Most of all, Hawkins said, the media have got it wrong. In some cases intentionally, in some cases unwittingly, reporters promote the leftist point of view, according to Hawkins. “I read a story like that, and if it didn’t say `El Salvador,’ I wouldn’t know it was the same country I live in.”

He said the rebels are nothing more than terrorists, who do most of their damage to private property, and hurt innocent civilians more than anybody.

“They plant mines in the cotton fields and the coffee fields,” Hawkins said. “Some worker steps out there and blows off a foot or a leg. That’s insidious; it’s like a cancer on the country.”

“The army is very well-liked down there,” Hawkins said. “People support the army.”

That message comes at a time when American public support for the Salvadoran government has ebbed to an all-time low, when many U.S. churches and other non-profit organizations have denounced El Salvador’s official institutions for human-rights violations.

For years, U.S. media have reported Salvadoran governmental abuses. A Washington Post investigation in 1988 alleged that government-supported death squads have kidnapped, tortured and murdered thousands of civilians.

More recently, media outlets ranging from the New Yorker magazine to “60 Minutes” have suggested that the Salvadoran government is trying to cover up its involvement in the 1989 murder of six Jesuit priests, their housekeeper and her daughter.

Even Congress, which has spent an estimated $1 billion on military aid to El Salvador over the last decade, balked this fall, tying future aid to progress in negotiating with the rebels. Hawkins, however, says that strong U.S. support is now more crucial than ever to El Salvador.

Hawkins acknowledged the presence of death squads, but said the blame should be shared. “There are death squads on both sides,” he said.

He recognized that the killing of the Jesuit priests has swayed American opinion against the Salvadoran army, but he blamed it instead on renegade soldiers acting outside of their orders.

“Murder is murder and I don’t care if the good guys did it or the bad guys did it — it is wrong,” Hawkins said.

“It will be taken care of,” he said. “You can’t expect a president to go in there and clean up this mess overnight. It needs a change of heart, and changes of the heart take time.”

Hawkins said he has met with current El Salvador President Alfredo Cristiani, and he believes Cristiani is a good man. More importantly, he said, he lives with the destruction the guerrilla forces cause every day, and it makes him angry.

Before he moved to El Salvador, Hawkins worked in real estate in Texas. Then in 1985, he became an evangelical Christian and decided to open his mission in El Salvador. He said he went to El Salvador with little idea where it was, much less what politics were involved.

But he added that once he began to see utility poles knocked down, bridges blown up and peasants killed by the rebels, his political view began to form.

Hawkins acknowledged that for Americans thousands of miles away from El Salvador, it is difficult to assess what is actually happening, and who is at fault.

“I would like to say, don’t believe a word I’m saying,” he added. “I’m saying, come down to El Salvador and see for yourself.”

For Hawkins, it is time to return to El Salvador himself. He wants to buy a larger building for his work with children, and train more Salvadorans in the care of malnourished children.
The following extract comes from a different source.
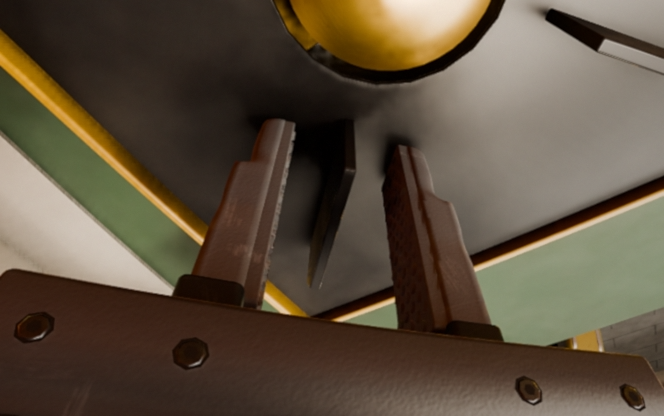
Ultimately, he would like his mission to be self-sustaining so that when he and his wife return to the United States, the work goes on.
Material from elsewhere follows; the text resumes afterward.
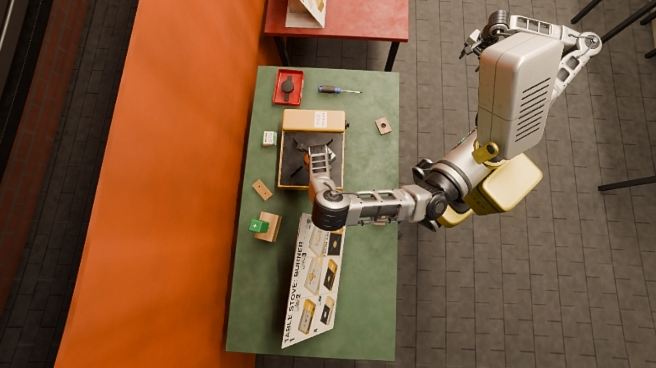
The children, he said, are still the most important task — Alberta, who weighed 3.5 pounds at 2 months of age; Moses, who weighed only 12 pounds after a year and a half of life; Martha, who survived tuberculosis and now lives comfortably in Maryland.

But he added that he cannot resist trying to tell the story of El Salvador’s war as he sees it.

“Isn’t that the American way?” he asked. “If your neighbor is hurting, don’t you take up for them?”